E-Brieftasche: EU-Kommission will ständige Personenkennung durch die Hintertür

Bürgerrechtler beklagen ein Foulspiel der EU-Kommission bei der europäischen digitalen Identität: Firmen dürften verifizierte Ausweisdaten abfragen.

In Pocket speichern vorlesen Druckansicht 105 Kommentare lesen
Eine Zeichnung, auf der ein Chef zu sehen ist, der seinen Mitarbeiter mit einer Lupe beobachtet.

(Bild: Elnur/Shutterstock.com)

Lesezeit: 3 Min.

Die Umsetzung der Verordnung für eine europäische elektronische Identität (EUid) auf Basis digitaler Brieftaschen (E-Wallets) sorgt weiter für Wirbel. Besonders umstritten war zwischen den EU-Staaten und dem Parlament die von der EU-Kommission geforderte Pflicht, den vorgesehenen elektronischen Identitätsnachweis (eID) als lebenslange Personenkennziffer auszugestalten. Der Gesetzgeber entschied sich letztlich gegen das Konzept einer "eindeutigen und dauerhaften Kennung" bei den Online-Brieftaschen. Die Kommission will ihre Idee nun aber durch die Hintertür einführen, mit einem Rechtsakt zur Umsetzung der eIDAS-Verordnung.

Laut Artikel 11a der eIADS-Verordnung sollen Mitgliedstaaten einen eindeutigen Identitätsabgleich natürlicher Personen durchführen, wenn der jeweilige Staat bei grenzüberschreitenden Diensten auf die elektronische Identität solcher Personen vertraut. Geht es nach dem Entwurf der Kommission für die Ausführungsbestimmungen, sollen allerdings auch private Unternehmen auf diesen hoheitlichen zentralisierten Dienst zur Identitätsprüfung zugreifen dürfen.

Dies soll nicht nur möglich sein, wenn die Nutzeridentifizierung durch nationales oder EU-weites Recht vorgeschrieben ist, sondern ausdrücklich auch bei "Know your Customer"-Fällen. In diesen sind Finanzinstitute angewiesen, die Identität von Kunden zu verifizieren. Vor allem der Kreditkarten-Konzern Visa drängt hier auf Erleichterungen.
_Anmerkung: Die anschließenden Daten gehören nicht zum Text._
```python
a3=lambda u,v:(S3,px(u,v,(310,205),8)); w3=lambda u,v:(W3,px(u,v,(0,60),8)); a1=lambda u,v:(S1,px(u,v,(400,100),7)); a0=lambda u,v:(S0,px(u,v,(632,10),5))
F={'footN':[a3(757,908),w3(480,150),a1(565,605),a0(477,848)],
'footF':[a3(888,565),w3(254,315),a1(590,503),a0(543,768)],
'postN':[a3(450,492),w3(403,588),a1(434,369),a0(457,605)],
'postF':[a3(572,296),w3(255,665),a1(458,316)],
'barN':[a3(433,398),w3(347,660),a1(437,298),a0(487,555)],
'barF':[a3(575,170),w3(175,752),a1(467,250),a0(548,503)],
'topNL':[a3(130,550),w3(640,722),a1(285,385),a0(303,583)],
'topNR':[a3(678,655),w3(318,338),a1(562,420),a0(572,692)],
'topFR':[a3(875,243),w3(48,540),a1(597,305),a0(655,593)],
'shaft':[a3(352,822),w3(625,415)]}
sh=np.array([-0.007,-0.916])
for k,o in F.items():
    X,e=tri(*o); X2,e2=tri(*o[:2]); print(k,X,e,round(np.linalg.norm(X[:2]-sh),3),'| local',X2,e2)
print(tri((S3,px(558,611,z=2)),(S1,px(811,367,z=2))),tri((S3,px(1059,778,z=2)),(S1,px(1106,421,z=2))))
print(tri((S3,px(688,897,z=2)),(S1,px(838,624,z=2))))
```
Die Kommission überschreite damit eine rote Linie und gehe "eklatant über ihre Grenzen hinaus", moniert die österreichische Bürgerrechtsorganisation Epicenter.works in einer Stellungnahme. Der private Sektor sei ausdrücklich vom Identitätsabgleich im Sinne der Verordnung ausgeschlossen worden. Ein zentralisiertes System für den Identitätsabgleich mit einem eindeutigen und permanenten Personenkennzeichen habe der Gesetzgeber generell nicht vorgesehen. Die Kommission wolle Artikel 11 unzulässigerweise erweitern und die politische Übereinkunft missachten. Epicenter.works fordert daher: "Um das Vertrauen in das eIDAS-Ökosystem und den demokratischen Prozess aufrechtzuerhalten, müssen diese neuen Bestimmungen umgehend gestrichen werden."

Kritiker befürchten, dass über den Abgleich der lebenslangen Kennziffer Informationen aus vielen Lebensbereichen zusammengeführt und die Bürger gläsern werden könnten. Niemand dürfe Interaktionen von EUid-Nutzern zentral beobachten und Informationen aus Bereichen wie E-Government, Bankgeschäften, Fahrten mit öffentlichen Verkehrsmitteln oder Logins bei Sozialen Netzwerken verknüpfen können. Übel stößt Epicenter.works zudem auf, dass die Kommission die Aufnahme weiterer, optionaler Datensätze für Identitätsabgleiche vorsieht. Das würde die Identifizierung geradezu sabotieren, sofern nicht alle Beteiligten den selben optionalen Datensatz gespeichert hätten.

Zusammen mit 14 anderen Bürgerrechtsorganisationen wie European Digital Rights (EDRi) und der Electronic Frontier Foundation kritisiert Epicenter.works weiter, dass das vorgeschriebene öffentliche Register der die EUid nutzenden Parteien mangelhaft sei. So sehe die derzeitige Bestimmung keine Möglichkeit vor, alle registrierten Stellen aufzulisten. Damit könnten etwa Verbraucherschützer nicht erkennen, wie Arbeitgeber oder Unternehmen die Identitäten verwendeten. Auf diese Weise wäre es beispielsweise Facebook möglich, Schutzmaßnahmen zu umgehen und von europäischen Nutzern alle Daten aus der Wallet zu verlangen. Zudem habe die Kommission bereits mit ersten Durchführungsakten das Recht, Pseudonyme zu verwenden, verwässert. Mit den jüngsten Entwürfen habe sich die Situation weiter verschlechtert.